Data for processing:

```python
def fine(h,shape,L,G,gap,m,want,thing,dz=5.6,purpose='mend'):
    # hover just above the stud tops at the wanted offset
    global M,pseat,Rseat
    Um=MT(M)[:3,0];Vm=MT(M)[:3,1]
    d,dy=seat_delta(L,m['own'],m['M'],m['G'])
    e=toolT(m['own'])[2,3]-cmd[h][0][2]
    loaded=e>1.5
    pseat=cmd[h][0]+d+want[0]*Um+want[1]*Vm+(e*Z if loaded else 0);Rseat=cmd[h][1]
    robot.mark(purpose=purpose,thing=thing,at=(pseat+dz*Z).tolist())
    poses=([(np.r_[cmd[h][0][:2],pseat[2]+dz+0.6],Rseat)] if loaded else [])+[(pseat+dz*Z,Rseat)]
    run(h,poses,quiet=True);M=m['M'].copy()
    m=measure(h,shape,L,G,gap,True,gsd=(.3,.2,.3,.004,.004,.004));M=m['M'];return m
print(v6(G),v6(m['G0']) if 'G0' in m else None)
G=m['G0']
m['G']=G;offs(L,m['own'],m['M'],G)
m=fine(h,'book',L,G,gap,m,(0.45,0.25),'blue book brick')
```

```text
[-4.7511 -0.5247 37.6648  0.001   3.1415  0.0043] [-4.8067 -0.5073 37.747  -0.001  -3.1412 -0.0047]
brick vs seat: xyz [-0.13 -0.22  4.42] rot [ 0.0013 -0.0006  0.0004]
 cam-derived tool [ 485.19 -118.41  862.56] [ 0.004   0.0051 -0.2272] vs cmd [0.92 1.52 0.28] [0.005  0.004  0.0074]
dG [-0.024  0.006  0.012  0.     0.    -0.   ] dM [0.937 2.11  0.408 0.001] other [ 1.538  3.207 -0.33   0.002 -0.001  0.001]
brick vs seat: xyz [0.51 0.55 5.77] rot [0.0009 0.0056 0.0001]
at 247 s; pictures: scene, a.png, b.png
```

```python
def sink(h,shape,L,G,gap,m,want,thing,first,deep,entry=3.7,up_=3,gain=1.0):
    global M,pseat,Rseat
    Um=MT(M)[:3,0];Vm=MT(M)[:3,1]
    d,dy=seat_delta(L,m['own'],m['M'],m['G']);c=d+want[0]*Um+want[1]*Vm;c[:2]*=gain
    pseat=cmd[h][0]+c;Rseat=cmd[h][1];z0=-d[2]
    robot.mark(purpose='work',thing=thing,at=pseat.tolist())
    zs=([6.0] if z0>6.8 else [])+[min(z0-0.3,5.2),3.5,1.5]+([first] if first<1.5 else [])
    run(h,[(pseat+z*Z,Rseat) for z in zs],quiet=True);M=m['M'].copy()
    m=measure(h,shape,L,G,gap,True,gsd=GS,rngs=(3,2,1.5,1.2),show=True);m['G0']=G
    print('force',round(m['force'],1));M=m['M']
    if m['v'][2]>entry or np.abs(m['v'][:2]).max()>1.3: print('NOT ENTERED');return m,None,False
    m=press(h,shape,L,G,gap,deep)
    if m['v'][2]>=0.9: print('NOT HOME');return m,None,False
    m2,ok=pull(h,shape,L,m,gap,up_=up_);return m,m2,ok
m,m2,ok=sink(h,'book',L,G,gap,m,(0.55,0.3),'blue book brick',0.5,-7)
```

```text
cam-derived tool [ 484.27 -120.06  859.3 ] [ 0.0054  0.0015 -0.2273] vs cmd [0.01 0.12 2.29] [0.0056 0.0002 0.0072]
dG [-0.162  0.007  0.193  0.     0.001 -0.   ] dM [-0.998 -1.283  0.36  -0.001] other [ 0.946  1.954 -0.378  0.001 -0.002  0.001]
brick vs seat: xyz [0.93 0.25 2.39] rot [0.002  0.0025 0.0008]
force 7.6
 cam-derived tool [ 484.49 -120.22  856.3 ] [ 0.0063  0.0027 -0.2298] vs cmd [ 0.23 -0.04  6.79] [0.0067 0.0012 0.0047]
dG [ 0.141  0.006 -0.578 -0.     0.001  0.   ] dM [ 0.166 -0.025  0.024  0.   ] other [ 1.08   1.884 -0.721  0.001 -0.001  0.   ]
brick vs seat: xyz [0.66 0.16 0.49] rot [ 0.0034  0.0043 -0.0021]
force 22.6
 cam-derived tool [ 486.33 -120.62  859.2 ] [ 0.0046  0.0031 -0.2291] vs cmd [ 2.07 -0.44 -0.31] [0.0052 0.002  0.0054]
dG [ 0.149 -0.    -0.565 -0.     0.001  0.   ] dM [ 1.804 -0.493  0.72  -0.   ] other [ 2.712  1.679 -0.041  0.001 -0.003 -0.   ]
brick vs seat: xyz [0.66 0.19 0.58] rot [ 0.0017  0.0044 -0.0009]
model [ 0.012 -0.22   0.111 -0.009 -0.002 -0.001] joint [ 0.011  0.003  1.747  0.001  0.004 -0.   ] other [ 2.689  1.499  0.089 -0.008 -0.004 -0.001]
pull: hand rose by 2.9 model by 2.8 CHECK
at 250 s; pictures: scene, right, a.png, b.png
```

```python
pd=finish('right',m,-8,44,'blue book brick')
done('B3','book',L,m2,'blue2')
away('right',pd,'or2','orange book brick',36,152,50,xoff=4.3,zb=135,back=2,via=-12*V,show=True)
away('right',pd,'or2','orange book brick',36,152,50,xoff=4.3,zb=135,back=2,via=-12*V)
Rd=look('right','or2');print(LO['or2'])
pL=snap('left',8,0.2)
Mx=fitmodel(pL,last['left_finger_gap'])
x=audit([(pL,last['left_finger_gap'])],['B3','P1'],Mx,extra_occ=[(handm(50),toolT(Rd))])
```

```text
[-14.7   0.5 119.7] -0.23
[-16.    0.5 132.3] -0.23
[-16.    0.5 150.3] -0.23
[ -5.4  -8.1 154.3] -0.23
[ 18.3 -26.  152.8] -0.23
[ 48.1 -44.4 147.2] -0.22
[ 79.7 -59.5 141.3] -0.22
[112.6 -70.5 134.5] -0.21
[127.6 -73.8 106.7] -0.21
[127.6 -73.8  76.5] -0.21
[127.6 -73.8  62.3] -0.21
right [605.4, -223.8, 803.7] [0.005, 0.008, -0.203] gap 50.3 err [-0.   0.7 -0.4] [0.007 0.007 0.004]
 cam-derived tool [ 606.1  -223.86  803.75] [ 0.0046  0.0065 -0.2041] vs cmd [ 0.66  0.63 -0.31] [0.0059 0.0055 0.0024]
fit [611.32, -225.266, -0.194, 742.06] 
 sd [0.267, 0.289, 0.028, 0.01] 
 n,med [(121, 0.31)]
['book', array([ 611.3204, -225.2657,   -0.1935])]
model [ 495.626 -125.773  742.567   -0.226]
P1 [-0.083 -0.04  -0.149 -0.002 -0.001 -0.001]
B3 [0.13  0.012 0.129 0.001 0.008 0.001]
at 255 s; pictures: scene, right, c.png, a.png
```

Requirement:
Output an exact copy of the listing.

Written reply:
```python
def fine(h,shape,L,G,gap,m,want,thing,dz=5.6,purpose='mend'):
    # hover just above the stud tops at the wanted offset
    global M,pseat,Rseat
    Um=MT(M)[:3,0];Vm=MT(M)[:3,1]
    d,dy=seat_delta(L,m['own'],m['M'],m['G'])
    e=toolT(m['own'])[2,3]-cmd[h][0][2]
    loaded=e>1.5
    pseat=cmd[h][0]+d+want[0]*Um+want[1]*Vm+(e*Z if loaded else 0);Rseat=cmd[h][1]
    robot.mark(purpose=purpose,thing=thing,at=(pseat+dz*Z).tolist())
    poses=([(np.r_[cmd[h][0][:2],pseat[2]+dz+0.6],Rseat)] if loaded else [])+[(pseat+dz*Z,Rseat)]
    run(h,poses,quiet=True);M=m['M'].copy()
    m=measure(h,shape,L,G,gap,True,gsd=(.3,.2,.3,.004,.004,.004));M=m['M'];return m
print(v6(G),v6(m['G0']) if 'G0' in m else None)
G=m['G0']
m['G']=G;offs(L,m['own'],m['M'],G)
m=fine(h,'book',L,G,gap,m,(0.45,0.25),'blue book brick')
```

```text
[-4.7511 -0.5247 37.6648  0.001   3.1415  0.0043] [-4.8067 -0.5073 37.747  -0.001  -3.1412 -0.0047]
brick vs seat: xyz [-0.13 -0.22  4.42] rot [ 0.0013 -0.0006  0.0004]
 cam-derived tool [ 485.19 -118.41  862.56] [ 0.004   0.0051 -0.2272] vs cmd [0.92 1.52 0.28] [0.005  0.004  0.0074]
dG [-0.024  0.006  0.012  0.     0.    -0.   ] dM [0.937 2.11  0.408 0.001] other [ 1.538  3.207 -0.33   0.002 -0.001  0.001]
brick vs seat: xyz [0.51 0.55 5.77] rot [0.0009 0.0056 0.0001]
at 247 s; pictures: scene, a.png, b.png
```

```python
def sink(h,shape,L,G,gap,m,want,thing,first,deep,entry=3.7,up_=3,gain=1.0):
    global M,pseat,Rseat
    Um=MT(M)[:3,0];Vm=MT(M)[:3,1]
    d,dy=seat_delta(L,m['own'],m['M'],m['G']);c=d+want[0]*Um+want[1]*Vm;c[:2]*=gain
    pseat=cmd[h][0]+c;Rseat=cmd[h][1];z0=-d[2]
    robot.mark(purpose='work',thing=thing,at=pseat.tolist())
    zs=([6.0] if z0>6.8 else [])+[min(z0-0.3,5.2),3.5,1.5]+([first] if first<1.5 else [])
    run(h,[(pseat+z*Z,Rseat) for z in zs],quiet=True);M=m['M'].copy()
    m=measure(h,shape,L,G,gap,True,gsd=GS,rngs=(3,2,1.5,1.2),show=True);m['G0']=G
    print('force',round(m['force'],1));M=m['M']
    if m['v'][2]>entry or np.abs(m['v'][:2]).max()>1.3: print('NOT ENTERED');return m,None,False
    m=press(h,shape,L,G,gap,deep)
    if m['v'][2]>=0.9: print('NOT HOME');return m,None,False
    m2,ok=pull(h,shape,L,m,gap,up_=up_);return m,m2,ok
m,m2,ok=sink(h,'book',L,G,gap,m,(0.55,0.3),'blue book brick',0.5,-7)
```

```text
cam-derived tool [ 484.27 -120.06  859.3 ] [ 0.0054  0.0015 -0.2273] vs cmd [0.01 0.12 2.29] [0.0056 0.0002 0.0072]
dG [-0.162  0.007  0.193  0.     0.001 -0.   ] dM [-0.998 -1.283  0.36  -0.001] other [ 0.946  1.954 -0.378  0.001 -0.002  0.001]
brick vs seat: xyz [0.93 0.25 2.39] rot [0.002  0.0025 0.0008]
force 7.6
 cam-derived tool [ 484.49 -120.22  856.3 ] [ 0.0063  0.0027 -0.2298] vs cmd [ 0.23 -0.04  6.79] [0.0067 0.0012 0.0047]
dG [ 0.141  0.006 -0.578 -0.     0.001  0.   ] dM [ 0.166 -0.025  0.024  0.   ] other [ 1.08   1.884 -0.721  0.001 -0.001  0.   ]
brick vs seat: xyz [0.66 0.16 0.49] rot [ 0.0034  0.0043 -0.0021]
force 22.6
 cam-derived tool [ 486.33 -120.62  859.2 ] [ 0.0046  0.0031 -0.2291] vs cmd [ 2.07 -0.44 -0.31] [0.0052 0.002  0.0054]
dG [ 0.149 -0.    -0.565 -0.     0.001  0.   ] dM [ 1.804 -0.493  0.72  -0.   ] other [ 2.712  1.679 -0.041  0.001 -0.003 -0.   ]
brick vs seat: xyz [0.66 0.19 0.58] rot [ 0.0017  0.0044 -0.0009]
model [ 0.012 -0.22   0.111 -0.009 -0.002 -0.001] joint [ 0.011  0.003  1.747  0.001  0.004 -0.   ] other [ 2.689  1.499  0.089 -0.008 -0.004 -0.001]
pull: hand rose by 2.9 model by 2.8 CHECK
at 250 s; pictures: scene, right, a.png, b.png
```

```python
pd=finish('right',m,-8,44,'blue book brick')
done('B3','book',L,m2,'blue2')
away('right',pd,'or2','orange book brick',36,152,50,xoff=4.3,zb=135,back=2,via=-12*V,show=True)
away('right',pd,'or2','orange book brick',36,152,50,xoff=4.3,zb=135,back=2,via=-12*V)
Rd=look('right','or2');print(LO['or2'])
pL=snap('left',8,0.2)
Mx=fitmodel(pL,last['left_finger_gap'])
x=audit([(pL,last['left_finger_gap'])],['B3','P1'],Mx,extra_occ=[(handm(50),toolT(Rd))])
```

```text
[-14.7   0.5 119.7] -0.23
[-16.    0.5 132.3] -0.23
[-16.    0.5 150.3] -0.23
[ -5.4  -8.1 154.3] -0.23
[ 18.3 -26.  152.8] -0.23
[ 48.1 -44.4 147.2] -0.22
[ 79.7 -59.5 141.3] -0.22
[112.6 -70.5 134.5] -0.21
[127.6 -73.8 106.7] -0.21
[127.6 -73.8  76.5] -0.21
[127.6 -73.8  62.3] -0.21
right [605.4, -223.8, 803.7] [0.005, 0.008, -0.203] gap 50.3 err [-0.   0.7 -0.4] [0.007 0.007 0.004]
 cam-derived tool [ 606.1  -223.86  803.75] [ 0.0046  0.0065 -0.2041] vs cmd [ 0.66  0.63 -0.31] [0.0059 0.0055 0.0024]
fit [611.32, -225.266, -0.194, 742.06] 
 sd [0.267, 0.289, 0.028, 0.01] 
 n,med [(121, 0.31)]
['book', array([ 611.3204, -225.2657,   -0.1935])]
model [ 495.626 -125.773  742.567   -0.226]
P1 [-0.083 -0.04  -0.149 -0.002 -0.001 -0.001]
B3 [0.13  0.012 0.129 0.001 0.008 0.001]
at 255 s; pictures: scene, right, c.png, a.png
```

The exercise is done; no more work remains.